Friday, April 11, 2008

Wedding Photography: Asking The Right Questions

Let's say you were given 10 minutes to conduct an interview with Britney Spears. What would you ask her? This is the challenge journalists and other people who conduct interviews for a living are faced with every day. With a limited amount of time available, what subjects do you want to address, what questions will best support those subjects, and how do you best frame those questions so you get the best answers. Of course professionals are trained and experienced in making those kind of decisions. For a new bride to be, knowing what to ask or what to look for in a photographer for her wedding is most likely something new.

I recently received a long list of questions from someone who was (is) considering me for her wedding. There were 59 questions. My assumption is that this questionnaire came from some book or website, written by someone who most likely sat at a desk and tried to come up with every conceivable question you could possibly think of to ask a photographer. Many of the questions were fine and legitimate: What is your primary style? Will you be the photographer who actually takes our pictures? Can you provide current samples of your work? But just as many of the questions were annoying: How many lenses will be used and what type and size? What kind of software do you work with? Do you shoot in color, black and white or sepia tone or all three? (I only point this one out because I am not aware of any photographer that shoots in sepia tone; which goes to the mind set of the person who put this list of questions together).

Asking questions is important. Asking the right questions though is a sign of respect and thoughtfulness. As a photographer who takes my time and my profession seriously, I am not about to answer a 59 item questionnaire that ultimately doesn't get to the right questions: Do I like this photographer's eye and style? Am I comfortable with this person? Will they provide me with the end product that I want (this presumes you know what is important to you)?

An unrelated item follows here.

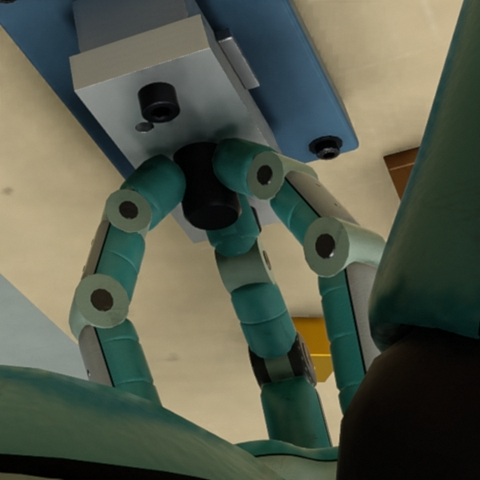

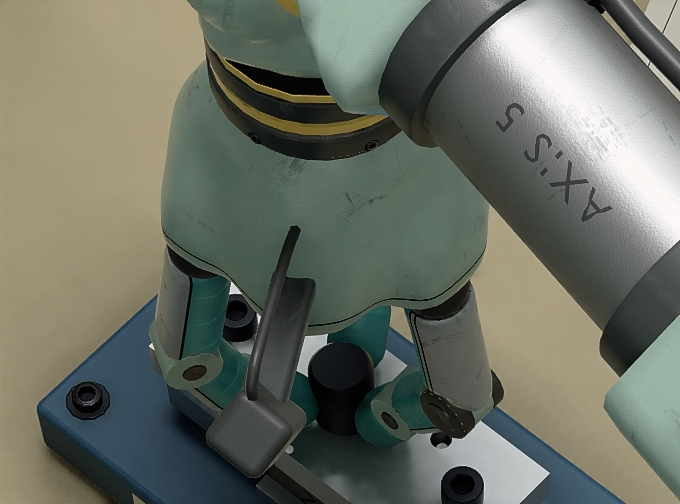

My response to this person was that if she finds a photographer who answers all 59 questions, do not hire them because they have way too much time on their hands. Maybe this was all a test, just to see how photographers deal with this kind of questionnaire. And maybe I failed the test. I guess my thinking is that I would like to help educate prospective brides and grooms, and help them identify what is important to them when it comes to their wedding. If you have lots of questions, questions that were provided to you from a book or from some website, I would encourage you to take that list (let's say it's 59 questions) and narrow it down to 6. Which 6 would you most like to know the answer to. Then rewrite or ask those 6 questions using your own words. That way you and the photographer you are interviewing will both know that you know what you are talking about, and consequently what is important to you. The best way to do this though is in person. A lot of the other questions, perhaps even the annoying ones, will either be answered in passing, or you may realize that the answers to those questions are just not important.